Everyone who reads the newspapers learns something about Mars, and ventures to give his opinion, whether it is like the earth—inhabited, has seas or atmosphere, etc. So that, whatever new facts are revealed, new truths announced, the minds of men are made so much richer.

Knowledge, the progress of science, the discoveries of important facts, the improvements of political, social, or civil laws, do not come to us spontaneously, nor do they come to us suddenly in overpowering quantities; it is a process of gradual acquirement, a slow accumulation, to which every generation contributes its quota of observation and experience that makes up the total wealth of aggregate thought, and is handed down from generation to generation, our common inheritance.

This common inheritance is neither all true nor all good. A large proportion that has been handed down to us by the ancients is not true or good, though it is believed to be true and good.

The revelations of absolute truths, of actual facts, are of more recent date—discoveries made within the last few centuries. The spurious, so-called revelations are the works of antiquity, which are not based on truth or fact or knowledge or experience. The mental faculties of pristine men were primitive, and their ideas were as primitive. They lived in an age of infancy; it was all surprise, wonder, astonishment, and miracle.

When Kepler discovered the law that “Planets revolve in ellipses with the sun at one focus,” he worked hard for many days, and after many trials succeeded. He also discovered a second law, which he defines, “A line connecting the center of the earth with the center of the sun passes over equal spaces in equal times;” and his third law, “The squares of the times of revolutions of the planets about the sun are proportioned to the center of their mean distance from the sun.”

No one ever claimed for Kepler, nor has he laid claim himself, that he was inspired by God, or received the idea through any supernatural agency.

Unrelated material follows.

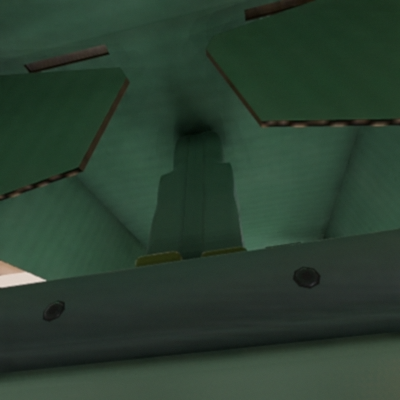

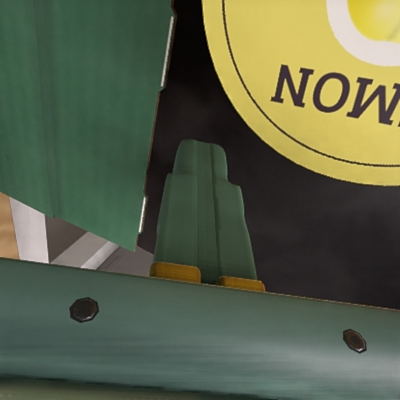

The hostile and bitter opposition that Galileo met on the part of the Christian Church is too well known; but the importance of his discoveries, and the truth, remains.

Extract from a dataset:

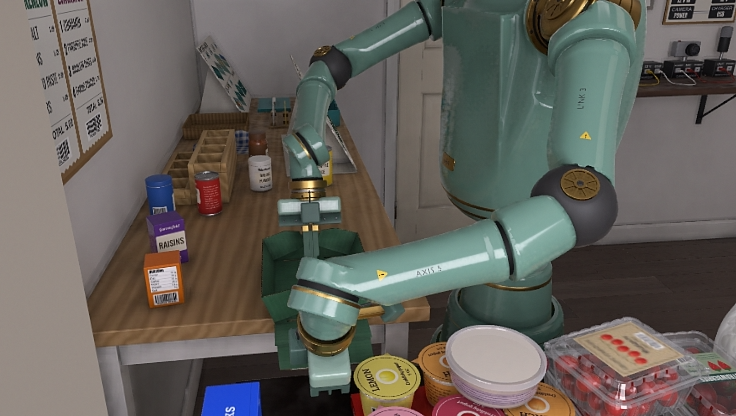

All intelligent persons ought to understand Newton’s law of gravitation. If they understood the full import and significance of that law, they would never believe in the absurd miracles of Moses, Joshua, Elijah, Christ and Company. The law: “Every particle of matter in the universe attracts every other particle of matter with a force directly proportional to its quantity of matter, and decreasing as the square of the distance increases.”

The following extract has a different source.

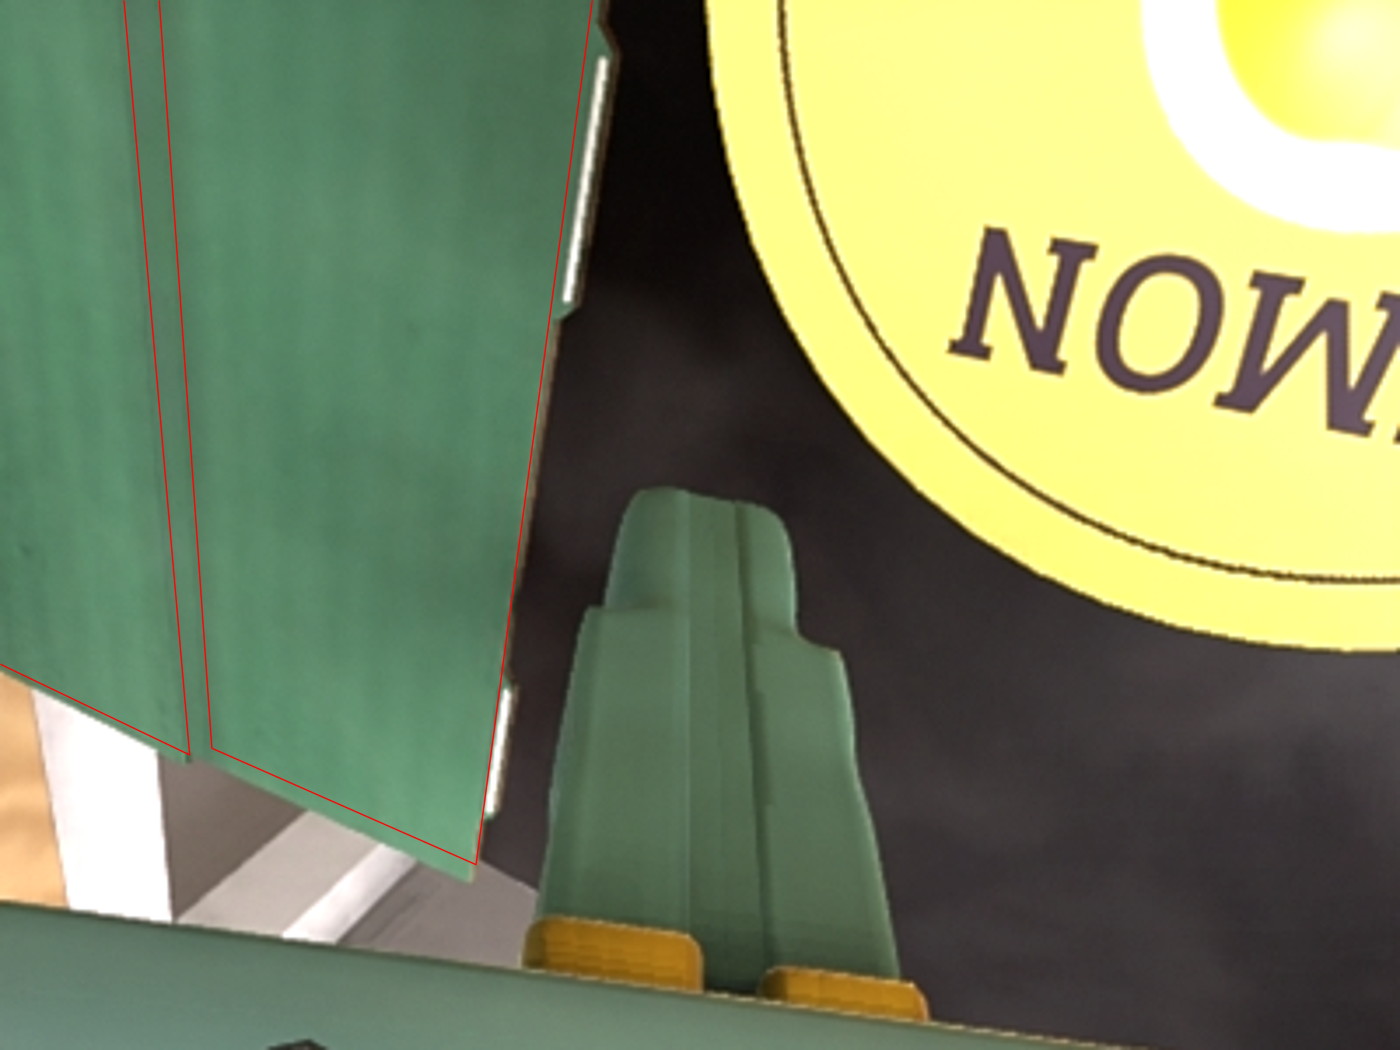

It is most remarkable—that man discovering great truths, concerning which there has never been any dispute, or controversy, or fight; that stand, unaltered and unchanged, forever. Such men have not been inspired by God, Jehovah, Christ, or the Holy Ghost, or anything supernatural. They have accomplished their works by their powers of observation, great mental efforts, skillful explanation and elucidation, accomplished by hard and untiring work.

It is astonishing that, in the presence of so many revealed natural truths, so many ascertained scientific facts, and numerous discoveries in this century, which is claimed to be much advanced in civilization, intelligent persons—teachers, preachers, priests, and those laying claim to scholarship—still believe that the visionary figures, the product of distorted imagination or hallucination, of men like Isaiah, Ezekiel, etc., were of supernatural origin.